Ou peut-être d'un document précis lié à nos factures communes ?
Après tout, j'étais partie plus vite que mon ombre, telle une étoile filante ou Lucky Luke. J'avais laissé Jules gérer seul, c'était logiquement ce qu'on avait convenu. Nous nous étions mis d'accord quant au fait que nous ne pouvions pas vivre sous le même toit pendant les trois mois de préavis obligatoires avant de pouvoir rendre notre logement.
Du coup, puisque lui avait suffisamment d'argent pour payer le loyer en entier, du moins temporairement, j'avais fiché le camp le jour même de notre rupture, puis je fis définitivement mes valises une semaine après. Mon père et ma mère m'avaient aidée à récupérer mes meubles. On ne tergiversa pas, ce fut plié en deux temps trois mouvements. En fait, je n'avais même pas eu le temps de réaliser ce qui nous arrivait que j'étais déjà de retour dans la maison familiale, loin de Jules et de ma vie d'avant.
Qu'est-ce que tu me veux encore ? pensé-je, la gorge nouée.
Il faut que je sache. Impossible de supprimer son message sans le lire.
Non sans une certaine appréhension, je finis par l'ouvrir :
Bonsoir Lise,
Tu as oublié des dvd à toi à l'appart.
Et des livres aussi.
J'espère que tu vas bien.
Bonne soirée.
Jules.
Et voilà. Moi qui pensais être à sec, que nenni, c'est reparti pour un tour, je pleure de plus belle. Jusqu'à ma mère vienne toquer à la porte.
—Lise, ma puce, je peux entrer ?
—Oui, hésité-je.
—Oh, Lise chérie.
Elle s'assied et me serre fort dans ses bras.
—Mon cœur, ça va passer, tu verras.
—Quand ?
—Plus vite que tu ne le penses, je te le promets.
—Ne fais pas de promesse que tu ne peux pas tenir.
—Tu sais ce que me disait ma grand-mère quand je n'avais pas le moral ?
—Non.
—Que la vie est un pot de merde dont on mange une tartine chaque jour.
—Ouais mais moi c'est le pot entier dont je me suis empiffrée.
Elle me caresse les cheveux et en profite pour remettre l'une de mes mèches rebelles à sa place.
—Mais non, je t'assure. L'orage finira par se calmer, et quand ce sera le cas, tu n'en ressortiras que plus forte. En attendant, ton père et moi, nous sommes là pour t'aider, pour te réconforter.
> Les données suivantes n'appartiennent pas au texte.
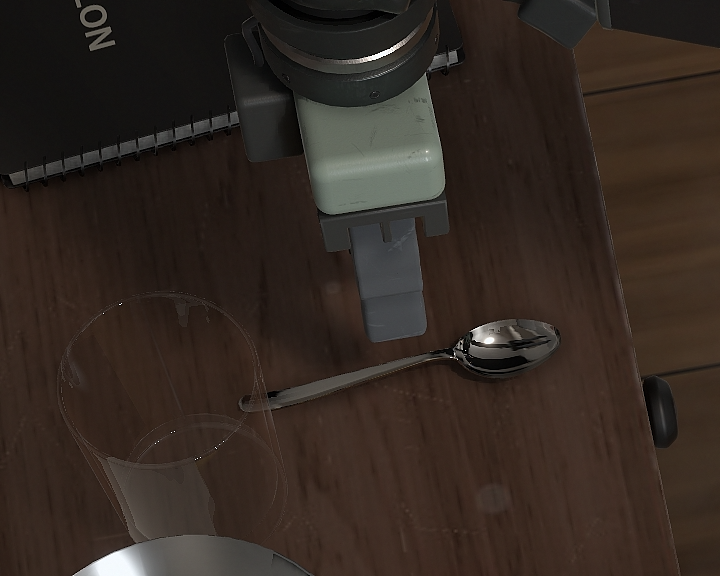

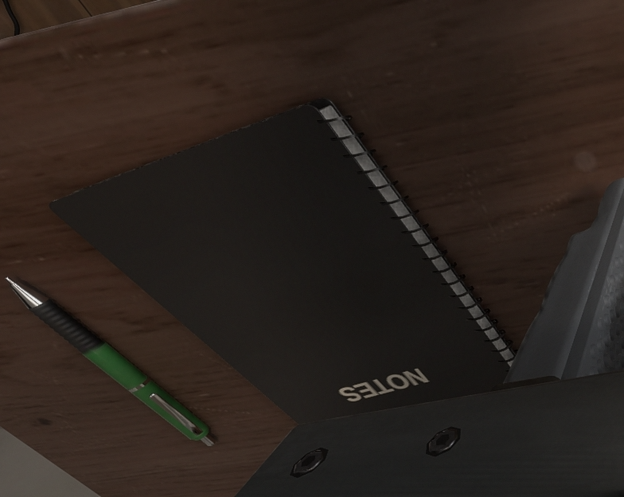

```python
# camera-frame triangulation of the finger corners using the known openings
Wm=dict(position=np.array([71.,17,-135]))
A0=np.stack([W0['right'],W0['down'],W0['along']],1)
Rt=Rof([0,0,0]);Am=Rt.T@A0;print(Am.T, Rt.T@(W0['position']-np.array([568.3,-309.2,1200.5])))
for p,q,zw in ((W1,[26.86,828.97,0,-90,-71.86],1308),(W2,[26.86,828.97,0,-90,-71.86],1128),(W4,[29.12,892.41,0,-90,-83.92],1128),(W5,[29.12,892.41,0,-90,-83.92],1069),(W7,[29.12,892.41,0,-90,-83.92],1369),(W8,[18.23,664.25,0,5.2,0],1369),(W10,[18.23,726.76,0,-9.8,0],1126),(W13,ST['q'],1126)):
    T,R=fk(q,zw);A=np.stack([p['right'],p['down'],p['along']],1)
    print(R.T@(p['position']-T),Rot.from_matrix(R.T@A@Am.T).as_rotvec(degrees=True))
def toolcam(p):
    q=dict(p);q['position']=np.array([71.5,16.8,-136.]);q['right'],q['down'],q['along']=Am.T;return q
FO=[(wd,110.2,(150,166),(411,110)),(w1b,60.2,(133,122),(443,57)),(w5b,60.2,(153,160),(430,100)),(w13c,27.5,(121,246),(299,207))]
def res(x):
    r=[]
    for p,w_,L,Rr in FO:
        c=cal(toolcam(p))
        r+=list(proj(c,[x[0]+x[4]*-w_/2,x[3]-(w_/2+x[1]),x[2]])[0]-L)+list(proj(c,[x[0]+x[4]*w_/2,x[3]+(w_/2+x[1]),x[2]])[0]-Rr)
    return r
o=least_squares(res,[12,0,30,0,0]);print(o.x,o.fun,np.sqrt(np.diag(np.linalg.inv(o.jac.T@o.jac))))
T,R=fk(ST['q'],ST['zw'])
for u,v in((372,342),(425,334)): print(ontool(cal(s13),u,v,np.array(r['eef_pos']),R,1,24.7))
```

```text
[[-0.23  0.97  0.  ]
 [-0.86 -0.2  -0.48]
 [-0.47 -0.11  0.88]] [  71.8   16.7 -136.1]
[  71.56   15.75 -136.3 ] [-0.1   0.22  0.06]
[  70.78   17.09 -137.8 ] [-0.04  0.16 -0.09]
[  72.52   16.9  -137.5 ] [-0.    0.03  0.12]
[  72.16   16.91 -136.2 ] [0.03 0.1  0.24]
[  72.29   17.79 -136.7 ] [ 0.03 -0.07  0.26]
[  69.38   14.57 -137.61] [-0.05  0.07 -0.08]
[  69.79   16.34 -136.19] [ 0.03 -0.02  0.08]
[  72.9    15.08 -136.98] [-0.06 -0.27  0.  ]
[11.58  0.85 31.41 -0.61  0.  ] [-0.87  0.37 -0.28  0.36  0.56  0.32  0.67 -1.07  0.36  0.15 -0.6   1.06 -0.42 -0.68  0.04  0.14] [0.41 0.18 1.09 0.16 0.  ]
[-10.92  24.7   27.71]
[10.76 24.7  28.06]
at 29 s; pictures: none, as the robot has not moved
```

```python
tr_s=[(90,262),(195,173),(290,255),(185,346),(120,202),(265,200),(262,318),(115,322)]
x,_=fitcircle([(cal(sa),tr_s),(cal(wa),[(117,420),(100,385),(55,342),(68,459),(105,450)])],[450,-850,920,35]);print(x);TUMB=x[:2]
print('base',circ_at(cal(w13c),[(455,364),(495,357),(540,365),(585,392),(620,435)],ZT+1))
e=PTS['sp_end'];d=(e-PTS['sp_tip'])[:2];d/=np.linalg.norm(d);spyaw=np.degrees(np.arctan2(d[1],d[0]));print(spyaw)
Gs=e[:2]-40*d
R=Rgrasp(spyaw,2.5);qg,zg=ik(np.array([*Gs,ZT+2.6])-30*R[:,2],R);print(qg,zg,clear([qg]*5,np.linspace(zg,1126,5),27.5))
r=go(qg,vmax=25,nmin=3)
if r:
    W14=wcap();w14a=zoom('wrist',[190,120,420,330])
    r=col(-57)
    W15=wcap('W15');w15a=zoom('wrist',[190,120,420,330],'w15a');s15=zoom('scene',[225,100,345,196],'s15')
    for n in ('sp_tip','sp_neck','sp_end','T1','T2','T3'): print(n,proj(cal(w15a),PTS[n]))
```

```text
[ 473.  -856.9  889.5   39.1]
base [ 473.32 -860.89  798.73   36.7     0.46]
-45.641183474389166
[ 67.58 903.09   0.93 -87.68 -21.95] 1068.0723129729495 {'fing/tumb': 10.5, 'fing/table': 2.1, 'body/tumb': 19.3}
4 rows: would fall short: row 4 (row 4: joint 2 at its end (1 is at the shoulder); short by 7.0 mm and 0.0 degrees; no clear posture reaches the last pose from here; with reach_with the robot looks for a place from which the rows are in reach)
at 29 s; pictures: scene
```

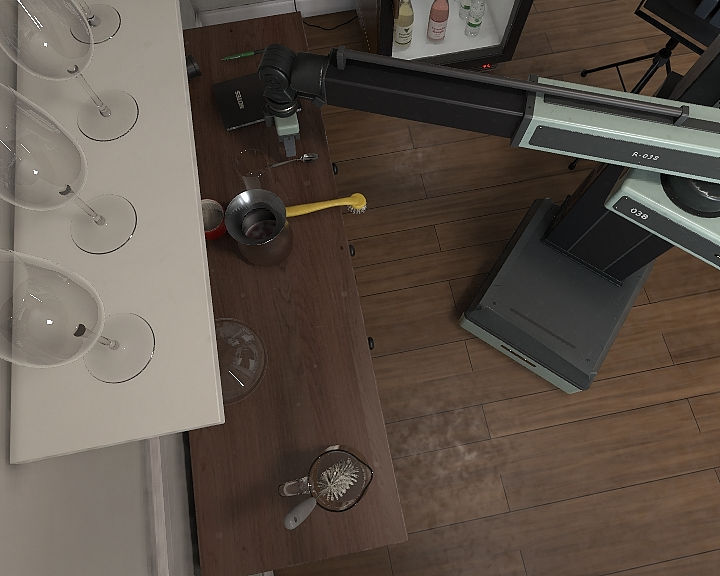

—Et moi aussi, intervient Simon avec sa voix fluette de garçon qui n'a pas encore mué.
Il saute sur mon lit et s'allonge à côté.
—Et moi, bien sûr, s'immisce à son tour mon père en apparaissant à l'entrée de ma chambre.
Il dépose un baiser sur mon front, puis imite Simon et maman en s'installant au milieu de nous trois sur mon matelas.
À ce moment précis, j'en ai gros sur la patate. Je me rends compte à quel point mes parents et mon petit frère m'aiment fort, et réciproquement. J'ai beau avoir le cœur en charpie, j'ai la chance de ne pas être toute seule pour recoller les morceaux.